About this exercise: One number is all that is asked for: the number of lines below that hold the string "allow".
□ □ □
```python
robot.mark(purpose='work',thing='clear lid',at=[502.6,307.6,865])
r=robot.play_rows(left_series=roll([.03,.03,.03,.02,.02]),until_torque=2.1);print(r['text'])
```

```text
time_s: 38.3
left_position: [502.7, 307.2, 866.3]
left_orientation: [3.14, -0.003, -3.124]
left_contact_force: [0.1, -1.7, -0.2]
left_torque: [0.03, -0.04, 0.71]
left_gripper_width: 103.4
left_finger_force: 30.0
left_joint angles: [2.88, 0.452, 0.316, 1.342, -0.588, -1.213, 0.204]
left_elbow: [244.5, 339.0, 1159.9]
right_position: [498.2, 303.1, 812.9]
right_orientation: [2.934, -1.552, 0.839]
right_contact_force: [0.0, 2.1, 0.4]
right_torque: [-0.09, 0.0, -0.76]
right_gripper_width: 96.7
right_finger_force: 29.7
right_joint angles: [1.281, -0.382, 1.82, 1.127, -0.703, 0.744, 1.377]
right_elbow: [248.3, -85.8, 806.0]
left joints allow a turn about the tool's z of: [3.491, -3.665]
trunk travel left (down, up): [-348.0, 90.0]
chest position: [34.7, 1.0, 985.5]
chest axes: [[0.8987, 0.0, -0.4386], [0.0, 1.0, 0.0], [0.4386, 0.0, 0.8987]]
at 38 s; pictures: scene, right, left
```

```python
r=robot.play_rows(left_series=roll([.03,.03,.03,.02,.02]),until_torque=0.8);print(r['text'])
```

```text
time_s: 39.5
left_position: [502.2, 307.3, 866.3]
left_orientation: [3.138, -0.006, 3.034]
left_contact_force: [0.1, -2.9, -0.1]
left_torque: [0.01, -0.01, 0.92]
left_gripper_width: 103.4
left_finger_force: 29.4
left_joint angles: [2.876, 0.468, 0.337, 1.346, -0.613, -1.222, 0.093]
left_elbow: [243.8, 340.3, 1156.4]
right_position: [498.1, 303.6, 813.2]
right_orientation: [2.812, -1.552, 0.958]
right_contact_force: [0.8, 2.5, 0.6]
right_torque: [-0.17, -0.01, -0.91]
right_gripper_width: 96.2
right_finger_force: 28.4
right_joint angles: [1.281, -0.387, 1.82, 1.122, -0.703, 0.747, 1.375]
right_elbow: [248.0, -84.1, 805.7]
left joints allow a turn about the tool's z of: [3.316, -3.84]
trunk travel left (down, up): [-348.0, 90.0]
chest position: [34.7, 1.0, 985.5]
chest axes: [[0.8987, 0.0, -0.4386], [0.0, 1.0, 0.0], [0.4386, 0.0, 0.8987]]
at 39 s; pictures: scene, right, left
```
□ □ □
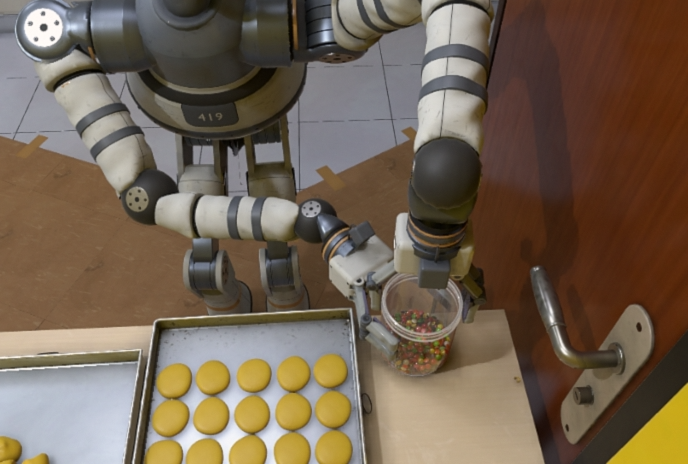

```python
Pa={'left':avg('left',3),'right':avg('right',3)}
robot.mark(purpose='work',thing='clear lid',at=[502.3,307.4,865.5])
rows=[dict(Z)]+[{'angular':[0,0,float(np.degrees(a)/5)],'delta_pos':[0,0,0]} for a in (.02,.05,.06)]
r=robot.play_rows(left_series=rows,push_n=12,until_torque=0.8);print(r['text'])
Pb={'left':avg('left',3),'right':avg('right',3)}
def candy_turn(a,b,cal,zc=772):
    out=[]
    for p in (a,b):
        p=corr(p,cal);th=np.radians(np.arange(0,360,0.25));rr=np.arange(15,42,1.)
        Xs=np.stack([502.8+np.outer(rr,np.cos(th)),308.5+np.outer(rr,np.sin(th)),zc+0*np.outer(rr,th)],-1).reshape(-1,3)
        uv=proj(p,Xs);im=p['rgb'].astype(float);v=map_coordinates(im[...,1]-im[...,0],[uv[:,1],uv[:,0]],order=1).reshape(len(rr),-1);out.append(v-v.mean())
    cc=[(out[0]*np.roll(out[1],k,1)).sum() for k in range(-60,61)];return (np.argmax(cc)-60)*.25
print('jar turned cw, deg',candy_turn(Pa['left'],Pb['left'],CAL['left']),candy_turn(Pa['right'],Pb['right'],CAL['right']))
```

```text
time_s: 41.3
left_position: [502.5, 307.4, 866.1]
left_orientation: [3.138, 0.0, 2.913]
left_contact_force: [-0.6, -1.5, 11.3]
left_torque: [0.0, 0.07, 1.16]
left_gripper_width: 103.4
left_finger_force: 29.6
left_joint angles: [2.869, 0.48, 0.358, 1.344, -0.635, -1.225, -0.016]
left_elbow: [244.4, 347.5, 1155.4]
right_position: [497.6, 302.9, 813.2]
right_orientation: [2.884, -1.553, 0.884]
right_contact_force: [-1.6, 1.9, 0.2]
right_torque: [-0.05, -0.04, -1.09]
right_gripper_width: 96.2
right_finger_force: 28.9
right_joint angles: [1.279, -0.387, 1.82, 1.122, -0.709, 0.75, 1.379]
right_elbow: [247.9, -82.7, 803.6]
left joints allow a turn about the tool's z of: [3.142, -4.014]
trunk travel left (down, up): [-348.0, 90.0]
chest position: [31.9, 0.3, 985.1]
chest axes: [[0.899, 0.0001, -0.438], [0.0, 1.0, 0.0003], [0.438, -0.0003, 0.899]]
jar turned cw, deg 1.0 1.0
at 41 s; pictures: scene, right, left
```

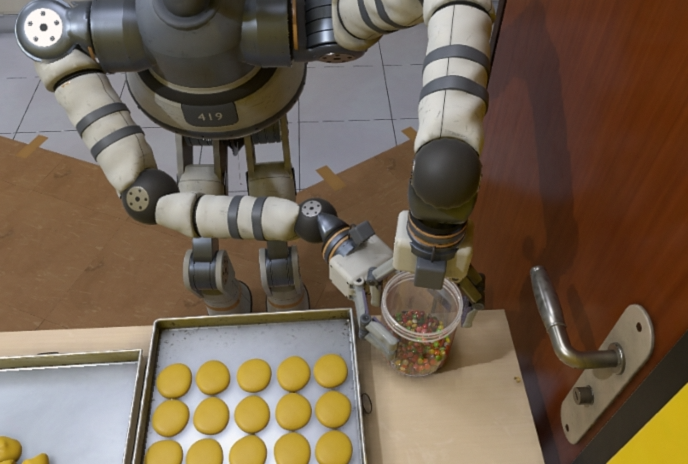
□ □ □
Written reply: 3